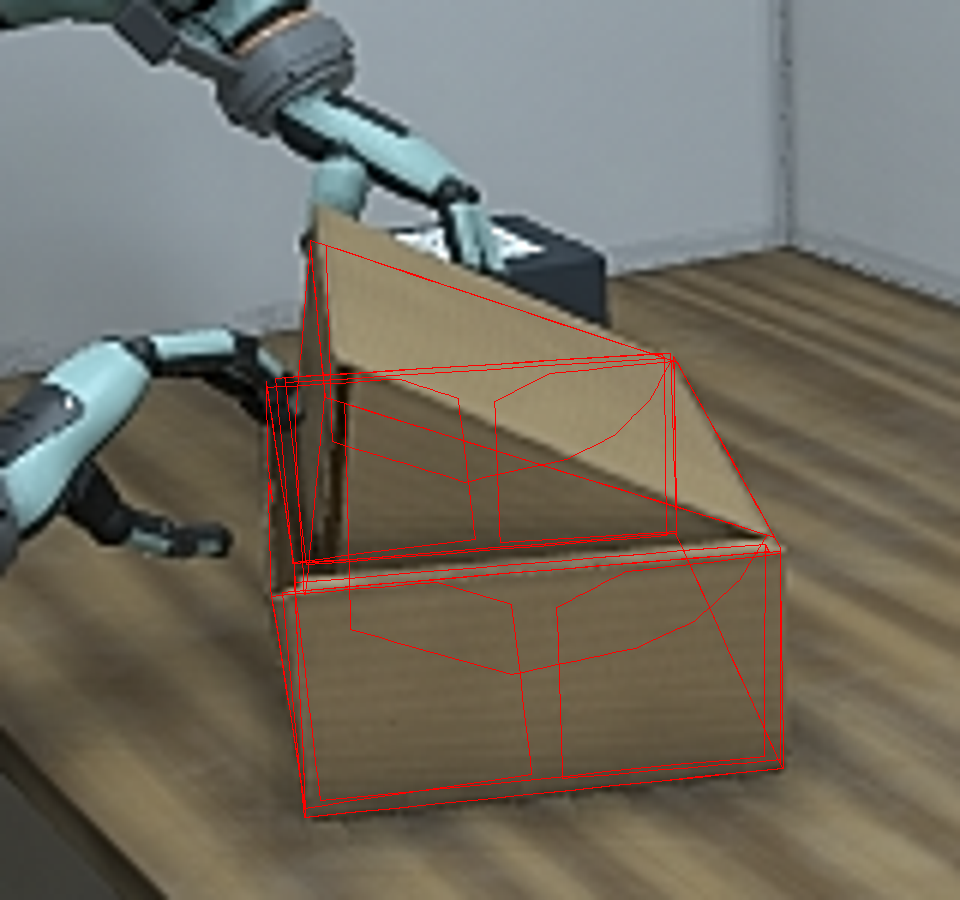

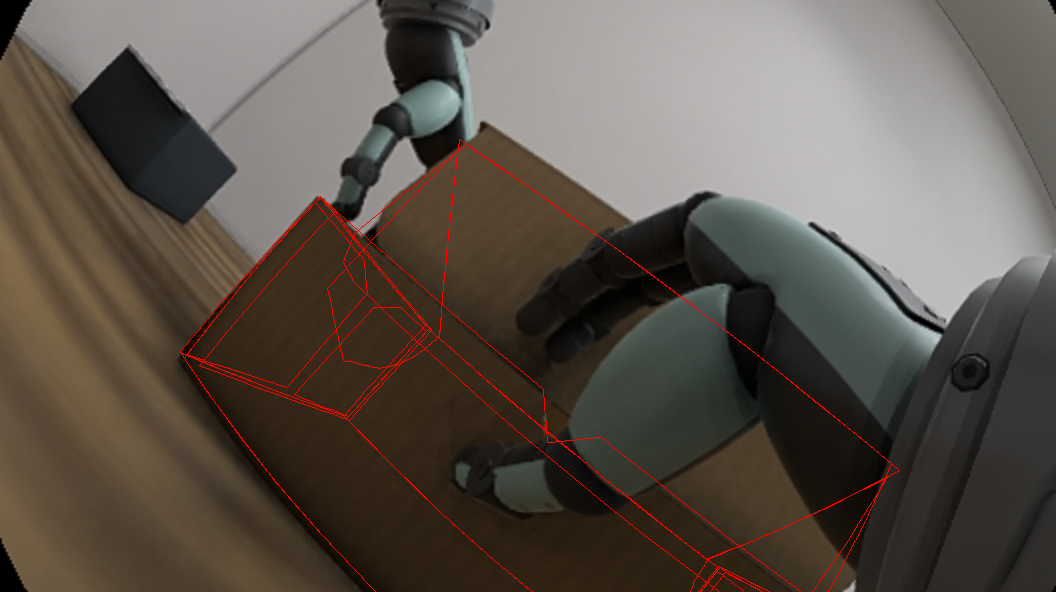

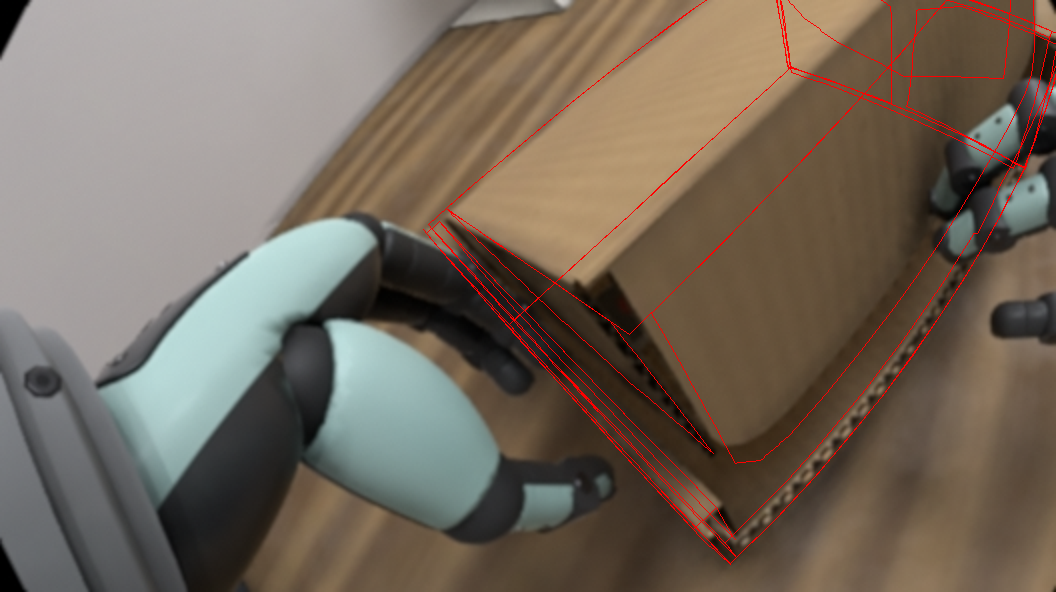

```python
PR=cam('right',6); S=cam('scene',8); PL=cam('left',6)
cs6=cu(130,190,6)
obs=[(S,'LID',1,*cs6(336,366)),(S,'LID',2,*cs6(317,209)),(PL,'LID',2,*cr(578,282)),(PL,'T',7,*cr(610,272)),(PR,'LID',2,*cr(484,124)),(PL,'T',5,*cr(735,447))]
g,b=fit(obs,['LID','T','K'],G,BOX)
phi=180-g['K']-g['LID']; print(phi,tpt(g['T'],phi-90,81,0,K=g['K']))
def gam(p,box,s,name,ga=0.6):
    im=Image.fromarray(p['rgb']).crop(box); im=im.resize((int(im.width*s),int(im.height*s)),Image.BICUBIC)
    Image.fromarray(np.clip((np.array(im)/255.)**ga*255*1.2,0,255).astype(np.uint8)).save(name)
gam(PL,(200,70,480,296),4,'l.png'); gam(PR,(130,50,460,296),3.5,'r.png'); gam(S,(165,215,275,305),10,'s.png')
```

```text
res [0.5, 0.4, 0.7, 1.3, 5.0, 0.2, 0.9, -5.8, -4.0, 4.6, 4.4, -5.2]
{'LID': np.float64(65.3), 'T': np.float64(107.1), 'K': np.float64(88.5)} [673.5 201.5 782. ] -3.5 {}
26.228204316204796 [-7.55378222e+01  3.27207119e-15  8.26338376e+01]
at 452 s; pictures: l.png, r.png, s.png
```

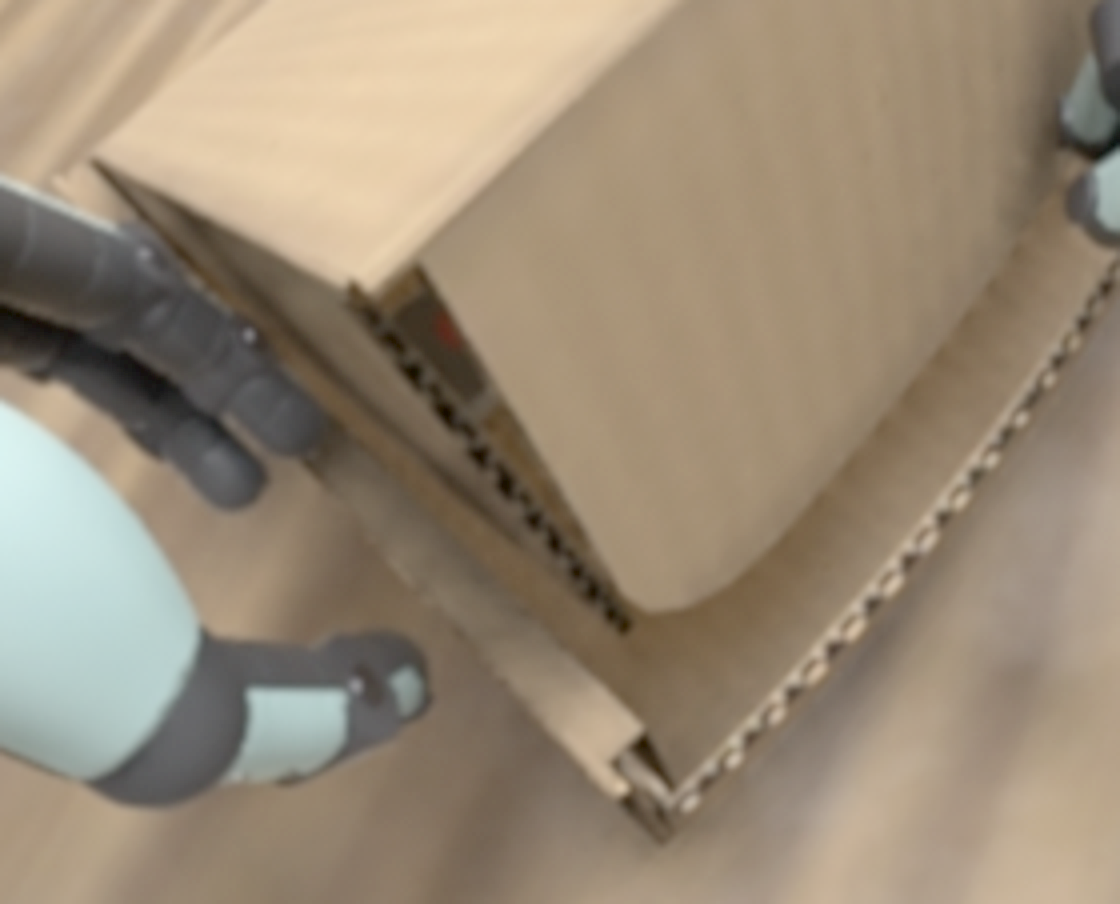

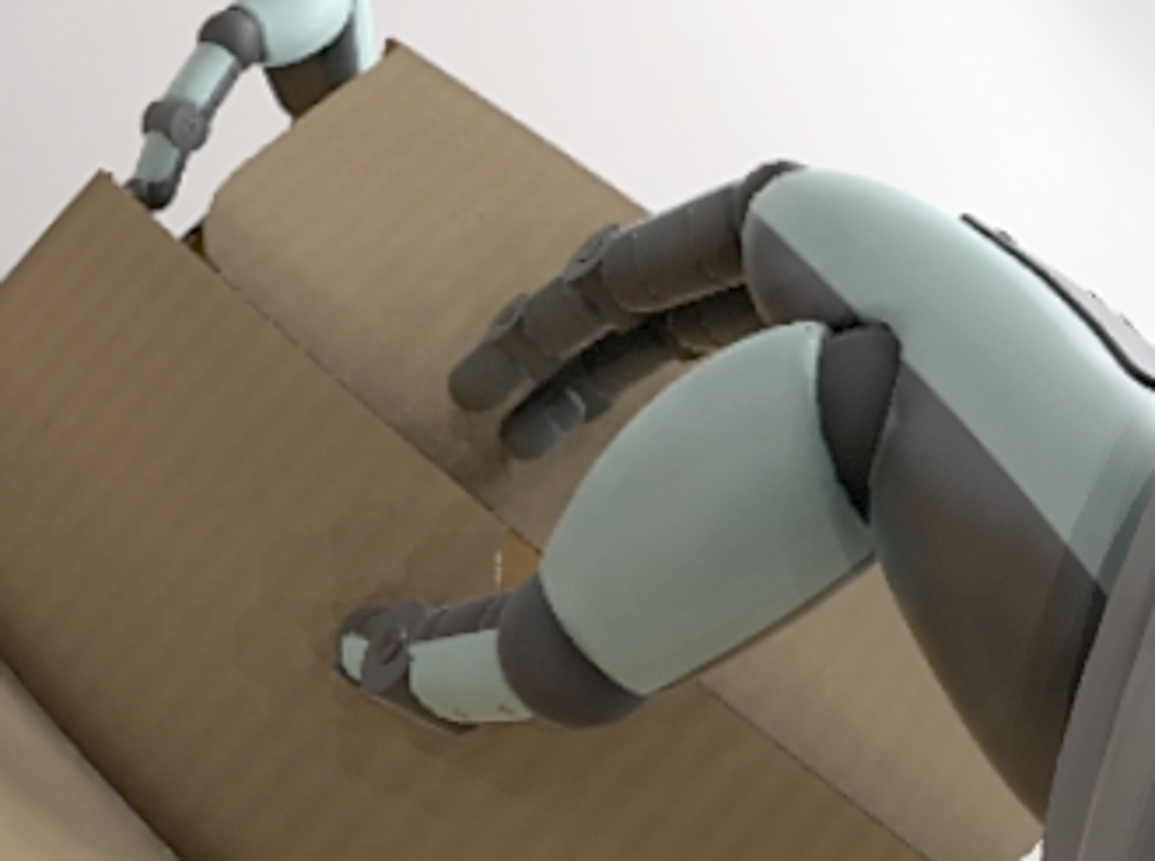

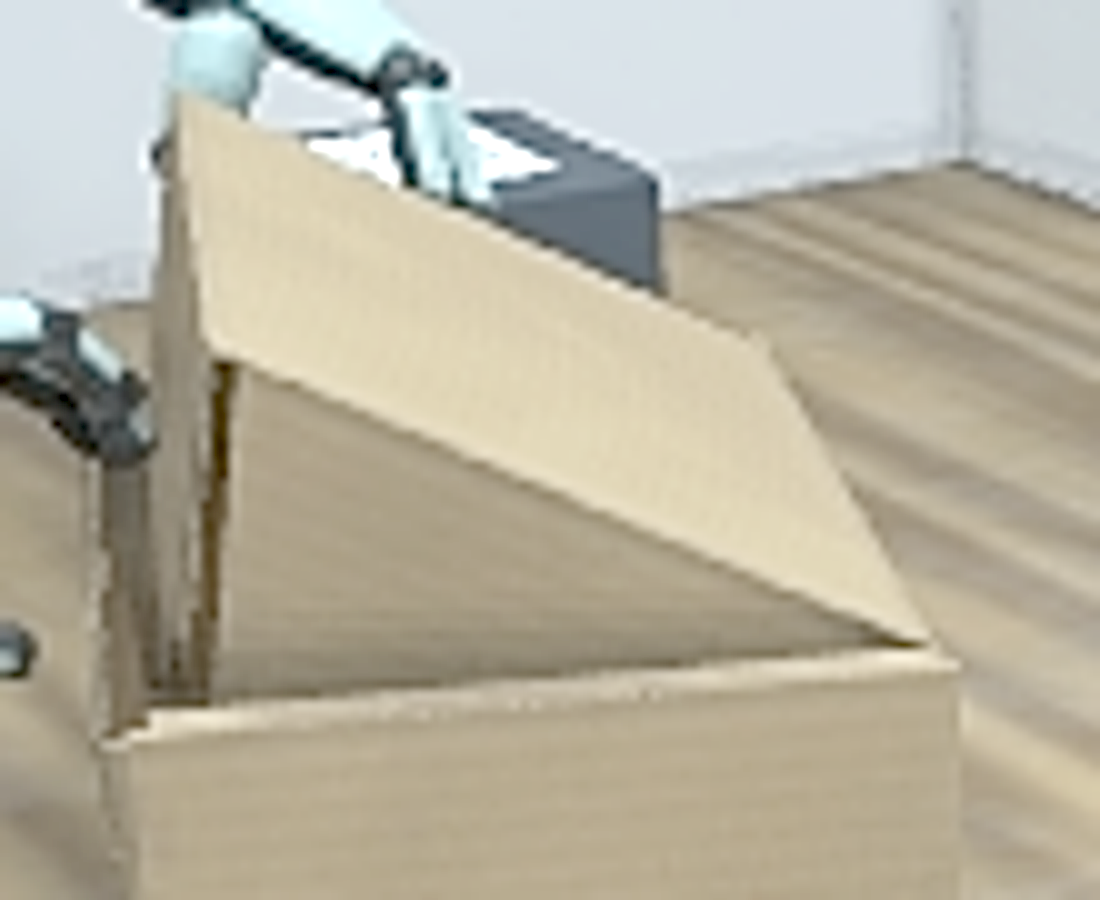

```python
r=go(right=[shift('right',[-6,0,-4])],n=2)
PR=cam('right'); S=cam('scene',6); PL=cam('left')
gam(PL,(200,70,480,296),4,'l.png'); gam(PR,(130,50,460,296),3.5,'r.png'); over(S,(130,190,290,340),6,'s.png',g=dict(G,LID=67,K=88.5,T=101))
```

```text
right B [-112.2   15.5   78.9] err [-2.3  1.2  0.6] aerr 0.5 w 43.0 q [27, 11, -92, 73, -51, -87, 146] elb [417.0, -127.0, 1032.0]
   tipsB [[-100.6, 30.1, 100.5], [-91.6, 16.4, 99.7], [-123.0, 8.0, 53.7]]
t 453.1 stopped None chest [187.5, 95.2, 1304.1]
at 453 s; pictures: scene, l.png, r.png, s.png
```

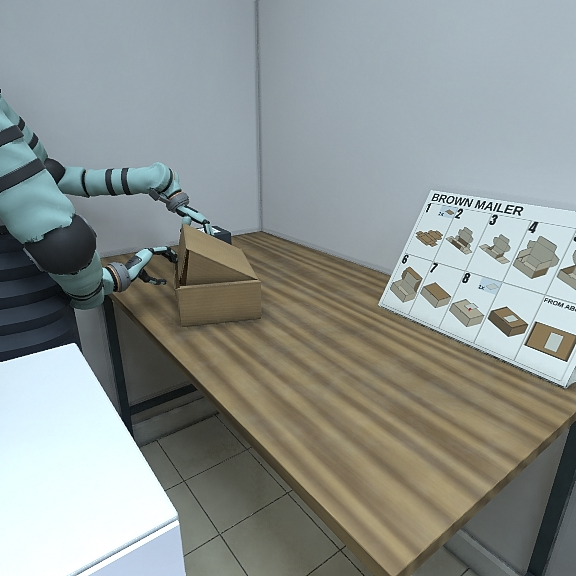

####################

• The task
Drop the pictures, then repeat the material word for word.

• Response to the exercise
```python
PR=cam('right',6); S=cam('scene',8); PL=cam('left',6)
cs6=cu(130,190,6)
obs=[(S,'LID',1,*cs6(336,366)),(S,'LID',2,*cs6(317,209)),(PL,'LID',2,*cr(578,282)),(PL,'T',7,*cr(610,272)),(PR,'LID',2,*cr(484,124)),(PL,'T',5,*cr(735,447))]
g,b=fit(obs,['LID','T','K'],G,BOX)
phi=180-g['K']-g['LID']; print(phi,tpt(g['T'],phi-90,81,0,K=g['K']))
def gam(p,box,s,name,ga=0.6):
    im=Image.fromarray(p['rgb']).crop(box); im=im.resize((int(im.width*s),int(im.height*s)),Image.BICUBIC)
    Image.fromarray(np.clip((np.array(im)/255.)**ga*255*1.2,0,255).astype(np.uint8)).save(name)
gam(PL,(200,70,480,296),4,'l.png'); gam(PR,(130,50,460,296),3.5,'r.png'); gam(S,(165,215,275,305),10,'s.png')
```

```text
res [0.5, 0.4, 0.7, 1.3, 5.0, 0.2, 0.9, -5.8, -4.0, 4.6, 4.4, -5.2]
{'LID': np.float64(65.3), 'T': np.float64(107.1), 'K': np.float64(88.5)} [673.5 201.5 782. ] -3.5 {}
26.228204316204796 [-7.55378222e+01  3.27207119e-15  8.26338376e+01]
at 452 s; pictures: l.png, r.png, s.png
```




```python
r=go(right=[shift('right',[-6,0,-4])],n=2)
PR=cam('right'); S=cam('scene',6); PL=cam('left')
gam(PL,(200,70,480,296),4,'l.png'); gam(PR,(130,50,460,296),3.5,'r.png'); over(S,(130,190,290,340),6,'s.png',g=dict(G,LID=67,K=88.5,T=101))
```

```text
right B [-112.2   15.5   78.9] err [-2.3  1.2  0.6] aerr 0.5 w 43.0 q [27, 11, -92, 73, -51, -87, 146] elb [417.0, -127.0, 1032.0]
   tipsB [[-100.6, 30.1, 100.5], [-91.6, 16.4, 99.7], [-123.0, 8.0, 53.7]]
t 453.1 stopped None chest [187.5, 95.2, 1304.1]
at 453 s; pictures: scene, l.png, r.png, s.png
```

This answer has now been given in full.